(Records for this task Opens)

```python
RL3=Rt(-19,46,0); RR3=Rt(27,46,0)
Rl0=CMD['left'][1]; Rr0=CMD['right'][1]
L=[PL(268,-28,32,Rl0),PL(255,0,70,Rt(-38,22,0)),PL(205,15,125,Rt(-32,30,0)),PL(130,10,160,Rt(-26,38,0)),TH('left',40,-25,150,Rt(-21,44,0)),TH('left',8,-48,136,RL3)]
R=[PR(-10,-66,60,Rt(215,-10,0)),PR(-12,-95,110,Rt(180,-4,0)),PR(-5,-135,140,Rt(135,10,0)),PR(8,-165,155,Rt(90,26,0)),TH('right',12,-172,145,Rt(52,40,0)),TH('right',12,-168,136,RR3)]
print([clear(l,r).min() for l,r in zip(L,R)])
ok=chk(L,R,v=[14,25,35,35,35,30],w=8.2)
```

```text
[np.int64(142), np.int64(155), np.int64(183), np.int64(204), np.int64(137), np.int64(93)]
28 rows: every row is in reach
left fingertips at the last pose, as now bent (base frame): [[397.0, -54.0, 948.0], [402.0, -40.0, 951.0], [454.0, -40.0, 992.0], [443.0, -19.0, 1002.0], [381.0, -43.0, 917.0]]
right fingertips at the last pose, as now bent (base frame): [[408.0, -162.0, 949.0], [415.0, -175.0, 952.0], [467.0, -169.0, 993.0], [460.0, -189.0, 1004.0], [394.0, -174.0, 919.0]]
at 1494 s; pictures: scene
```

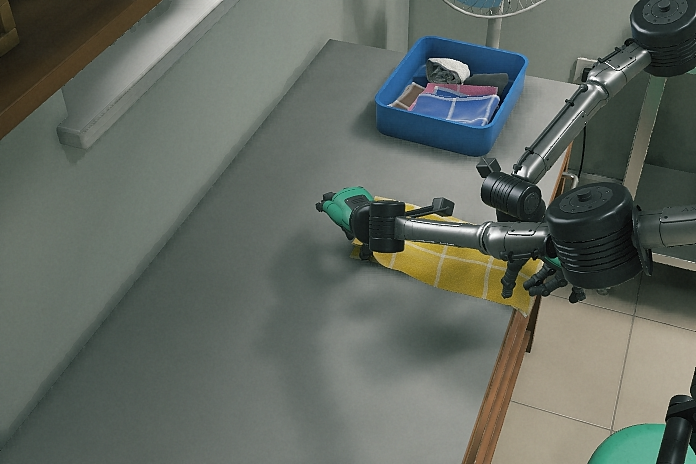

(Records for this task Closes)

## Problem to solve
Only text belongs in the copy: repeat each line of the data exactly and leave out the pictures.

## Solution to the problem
```python
RL3=Rt(-19,46,0); RR3=Rt(27,46,0)
Rl0=CMD['left'][1]; Rr0=CMD['right'][1]
L=[PL(268,-28,32,Rl0),PL(255,0,70,Rt(-38,22,0)),PL(205,15,125,Rt(-32,30,0)),PL(130,10,160,Rt(-26,38,0)),TH('left',40,-25,150,Rt(-21,44,0)),TH('left',8,-48,136,RL3)]
R=[PR(-10,-66,60,Rt(215,-10,0)),PR(-12,-95,110,Rt(180,-4,0)),PR(-5,-135,140,Rt(135,10,0)),PR(8,-165,155,Rt(90,26,0)),TH('right',12,-172,145,Rt(52,40,0)),TH('right',12,-168,136,RR3)]
print([clear(l,r).min() for l,r in zip(L,R)])
ok=chk(L,R,v=[14,25,35,35,35,30],w=8.2)
```

```text
[np.int64(142), np.int64(155), np.int64(183), np.int64(204), np.int64(137), np.int64(93)]
28 rows: every row is in reach
left fingertips at the last pose, as now bent (base frame): [[397.0, -54.0, 948.0], [402.0, -40.0, 951.0], [454.0, -40.0, 992.0], [443.0, -19.0, 1002.0], [381.0, -43.0, 917.0]]
right fingertips at the last pose, as now bent (base frame): [[408.0, -162.0, 949.0], [415.0, -175.0, 952.0], [467.0, -169.0, 993.0], [460.0, -189.0, 1004.0], [394.0, -174.0, 919.0]]
at 1494 s; pictures: scene
```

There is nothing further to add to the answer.